Все «судьи» этого знаменитого «суда чести» впоследствии не раз встречались и доказывали, что они были вынуждены так поступить. Передача же дела в Военную коллегию от них, дескать, не зависела, но они, конечно, сделали все от них зависящее, чтобы угодить начальству. Главный «судья» — маршал Говоров, уже будучи больным, в Барвихе при встрече со мной без всякого повода с моей стороны сказал мне, что он понимал, что дело раздуто искусственно, правда, не сказал кем. Я долго не верил и только теперь, после всех событий последних лет моей службы, допускаю достоверность утверждения, что еще при первом докладе ему этого вопроса он, даже не разобравшись, сказал: «Под суд, под суд…»
Обменявшись мнениями, мы пришли к выводу, что события, как бы они ни развивались, от нас не зависят и нам ничего не остается делать, как ждать их развития, не теряя присутствия духа. Несмотря на решение о предании суду, все еще оставалась искра надежды, что кто-то поймет несуразность всего происходящего и приостановит такой абсурдный ход дела. Прощаясь, мы, однако, со всей серьезностью признали возможность нашего ареста (при выходе ночью) и на всякий случай договорились, если окажемся на свободе, завтра встретиться в здании наркомата, чтобы обсудить, что же нам следует предпринять.
Как оказалось, почти все мы одинаково провели эту бессонную ночь. Утром довольно помятыми, с припухшими глазами мы встретились, с надеждой приостановить события, которые нам не подчинялись. Решили раздельно написать заявления с просьбой отнестись к каждому из нас более милосердно. Но «кухня» все варилась и варилась.
Пошли мучительные дни ожиданий, полные неизвестности. Наконец нас вызвали в военную прокуратуру для снятия официальных показаний. Ввиду того, что мне можно было только предъявлять различные моральные обвинения и формально не находилось ни одной статьи, по которой меня можно было судить, следователь был, видимо, в затруднении. После моих показаний он довольно быстро написал документ, в котором появились положения, противоречащие моим показаниям и фактам. Невозможно забыть и когда-нибудь перестать возмущаться тем, как полковник юридической службы предлагает адмиралу флота не противиться и подписать то, что ему больше нравится, «заверяя», что это наилучшее, что может быть им предложено, и что уж я должен положиться на его опыт в этих делах. Я категорически отказался принять его предложение, указав, что если потребуется обязательно меня наказать, то это сделают и без должностных формальностей.
Вернувшись домой, я сначала пожалел, что грубо обошелся со следователем (ведь это могло мне повредить), но затем пришел к выводу, что, видимо, никакие мои показания или разговор со следователем уже не повлияют на окончательное решение, которое где-то созрело и под которое только подгоняется официальная сторона дела.

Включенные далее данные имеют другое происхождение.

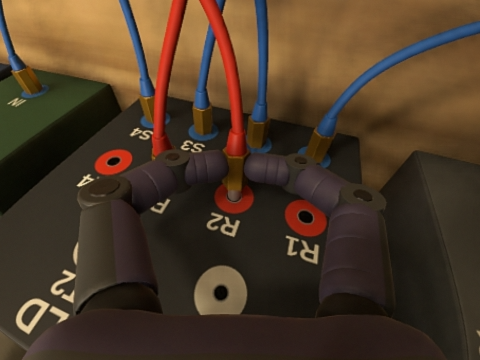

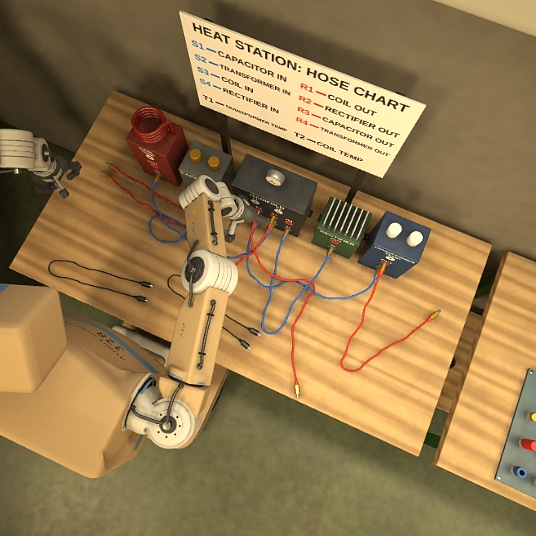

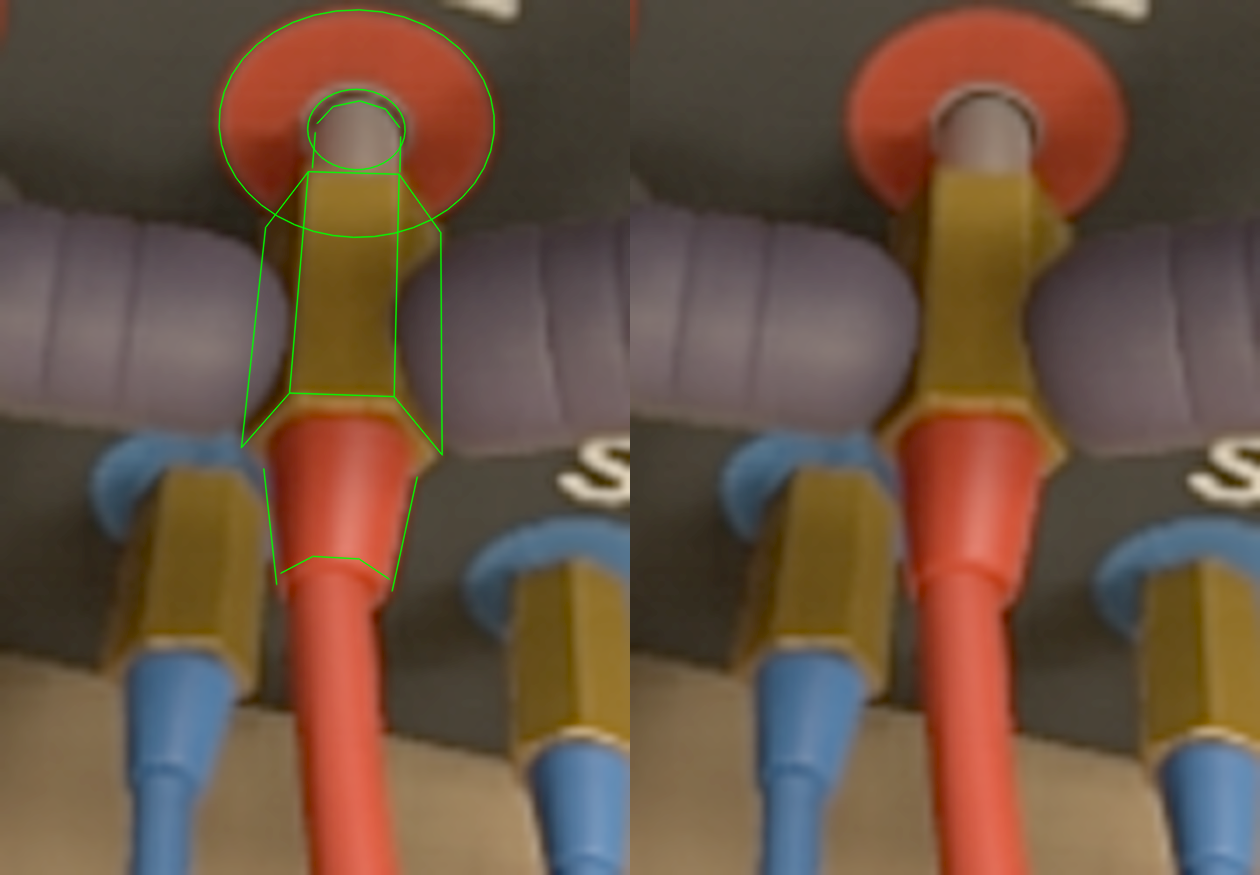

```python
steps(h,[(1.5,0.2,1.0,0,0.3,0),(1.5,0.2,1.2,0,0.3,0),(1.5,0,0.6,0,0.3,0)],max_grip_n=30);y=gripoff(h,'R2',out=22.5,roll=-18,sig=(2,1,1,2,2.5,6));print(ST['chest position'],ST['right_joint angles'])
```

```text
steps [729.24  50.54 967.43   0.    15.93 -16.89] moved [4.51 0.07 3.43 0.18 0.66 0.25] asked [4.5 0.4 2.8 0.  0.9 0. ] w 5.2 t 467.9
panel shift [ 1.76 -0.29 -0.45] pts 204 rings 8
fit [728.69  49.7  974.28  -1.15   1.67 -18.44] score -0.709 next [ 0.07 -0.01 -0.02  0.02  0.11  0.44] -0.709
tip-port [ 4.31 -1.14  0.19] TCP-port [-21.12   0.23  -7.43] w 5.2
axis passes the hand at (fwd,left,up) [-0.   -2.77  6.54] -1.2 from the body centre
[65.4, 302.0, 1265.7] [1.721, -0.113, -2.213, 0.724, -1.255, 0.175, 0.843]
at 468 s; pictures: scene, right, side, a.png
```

Через несколько дней снова вызов в прокуратуру, снова неприятный разговор с полковником, который исправил свою ошибку, но разговаривал со мной еще более резко. При второй беседе мне уделил внимание и А. Чепцов [31], который, видимо, хотел держать в своих руках это сложное дело. Так или иначе, дело закончилось моей подписью согласованного протокола допроса.
Снова несколько томительных дней ожидания и каких-то надежд на благоприятный исход — и снова все напрасно. «Кухня варилась» при активном участии того товарища, который, как он сказал, «хорошо знает, как она варится», и дело неумолимо двигалось к своему роковому концу.
В субботу мы все получили приглашение явиться в понедельник [32]в Наркомат ВМФ без указания цели и причин. В воскресенье обменялись мнениями насчет цели вызова и робко высказали предположение о прекращении дела. Настолько все чувствовали себя невиновными, настолько казалось это несправедливым и просто диким…
Понедельник принес нам мало приятного. К 10 часам мы были отправлены на машине в Военную коллегию Верховного суда в полуарестованном состоянии. Около нас еще не было часовых, но в то же время нам не разрешалось отлучаться из здания, в которое нас привезли и где, как выяснилось, и должен был состояться в тот же день суд над нами.
С понятным нетерпением мы ждали вызова и начала допроса. Расположившись в одной маленькой комнате, пытались уловить атмосферу, царившую вокруг нас. Все еще надеялись, что вызовут, объявят о прекращении дела и мы разъедемся по домам. Но с каждым часом наши надежды таяли. Нам уже не позволяли звонить по телефону или сходить купить папирос. Приставленные к нам люди не были часовыми и по очереди находились в одной с нами комнате. Они вежливо говорили, что того или этого делать не следует, и убеждали, что «все скоро кончится».